It was almost inevitable that questions around age and health would come up at Tuesday night’s Democratic primary debate after Sen. Bernie Sanders’s heart attack, but he had not even been asked about his health when he volunteered information about his wellbeing: “I’m healthy, I’m feeling great,” he said, adding a quip.
“We are going to be mounting a vigorous campaign all over this country. That is how I think I can reassure the American people,” Sanders then responded when he was asked how to make voters feel better about his age and the fact that he’d just had a heart attack at the beginning of the month.
Sanders was lively and sharp at the debate, on topics from impeachment to health care, making clear arguments and avoiding any self-inflicted setbacks. He even smiled out of eagerness to answer when asked a question about his tax plan, and whether its purpose was to tax billionaires out of existence.

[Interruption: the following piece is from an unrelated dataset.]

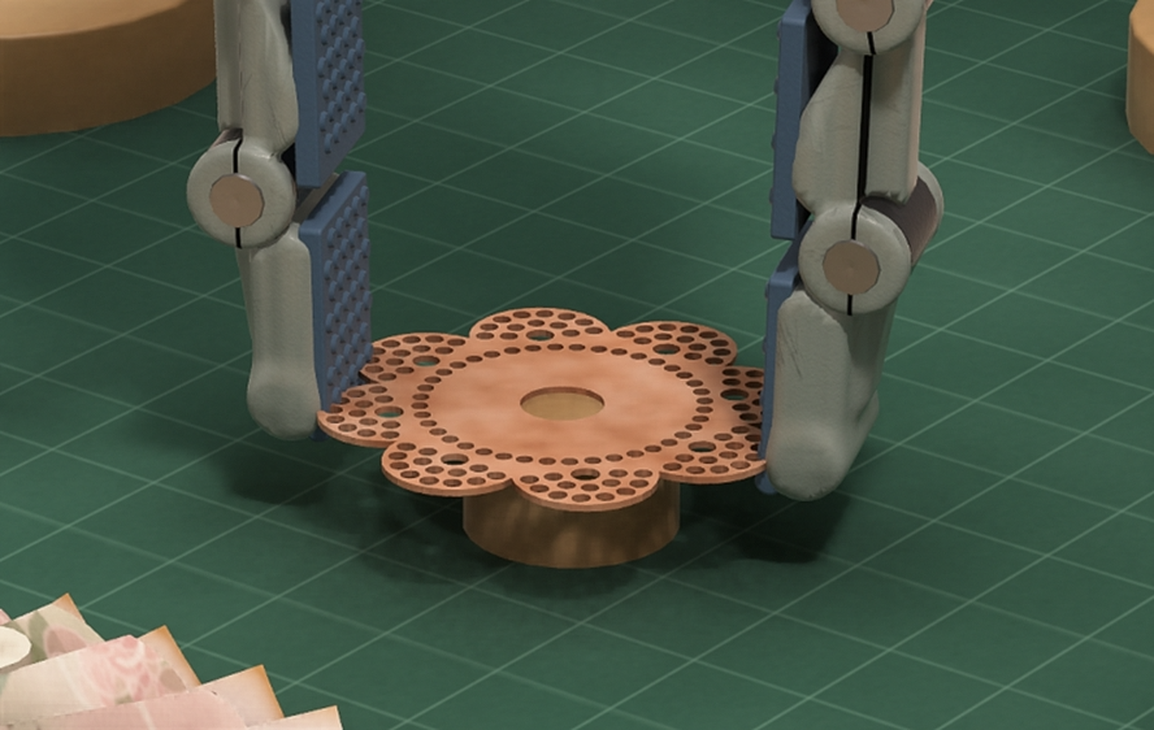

It also helped that while he was still on stage on Tuesday, The Washington Post first reported that New York Rep. Alexandria Ocasio-Cortez plans to endorse Sanders on Saturday. Ocasio-Cortez, a progressive with national recognition who volunteered for Sanders’s 2016 campaign, is seen as a major endorsement for a presidential candidate.
Shortly after the debate, Minnesota Rep. Ilhan Omar, another member of the so-called “squad,” an outspoken quartet of progressive House freshmen, also made her Sanders endorsement public. Earlier Tuesday, Sanders and Omar announced legislation that would prohibit public schools participating in federal school meal programs from denying meals to students.

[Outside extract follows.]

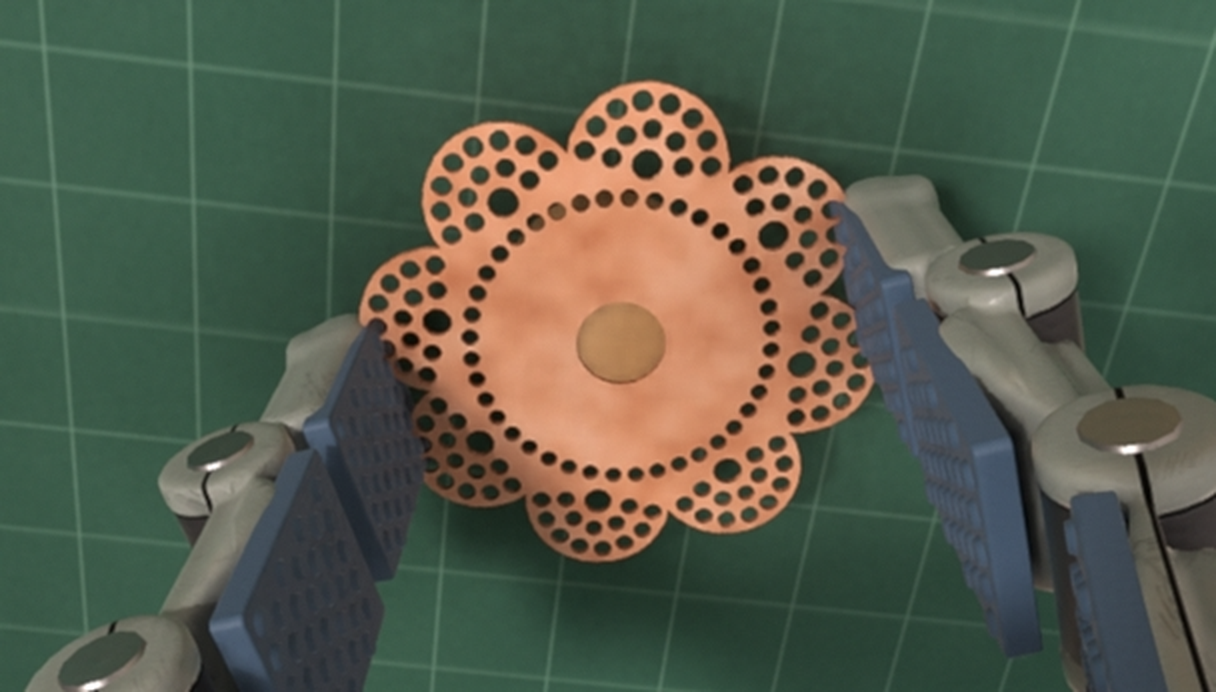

The stakes were high for Sanders on Tuesday, who was making his first campaign trail appearance since he had a heart attack on Oct. 1. It was clear to onlookers that he was going to have to mount some sort of comeback.
“Determined. Focused,” said Tracy Sefl, a longtime Democratic strategist who has previously worked for Hillary Clinton when asked what she made of Sanders on stage. “Aware of the scrutiny and standing up for it.”
While he rested at his home in Burlington, Vt., Sanders, who had been campaigning at a relentless pace prior to the medical emergency, acknowledged that he would have to cut back on the number of events he participates in.
In the days ahead of the debate, his campaign announced his first public rallies since the heart attack as well: A “Bernie’s Back” rally in New York City on Saturday (where Ocasio-Cortez is the special guest, a Sanders campaign aide confirmed to TIME) and a rally to highlight his new corporate accountability plan in Des Moines on Friday, Nov. 1. He also has a planned trip to Iowa next week and will travel to South Carolina that weekend.
During Sanders’s absence, his campaign did all it could to keep up momentum, sending surrogates to early states, moving forward with an ad buy in Iowa, and continuing policy rollouts. But doubts lingered over his candidacy as questions of health and age took center stage.
“I don’t know how big of a deal that will be for people, but I think people should think about it. I think it’s a concern,” said Joshua Elder, an emergency physician who serves as the chair of the El Dorado County Democrats in California, prior to the debate. Elder added that he thought people should take medical records — which Sanders has said he plans to release — into account.
Sanders is the oldest Democratic candidate running for President, but the other two front runners — former Vice President Joe Biden and Sen. Elizabeth Warren — are also septuagenarians. They were also asked about their age at the debate Tuesday night.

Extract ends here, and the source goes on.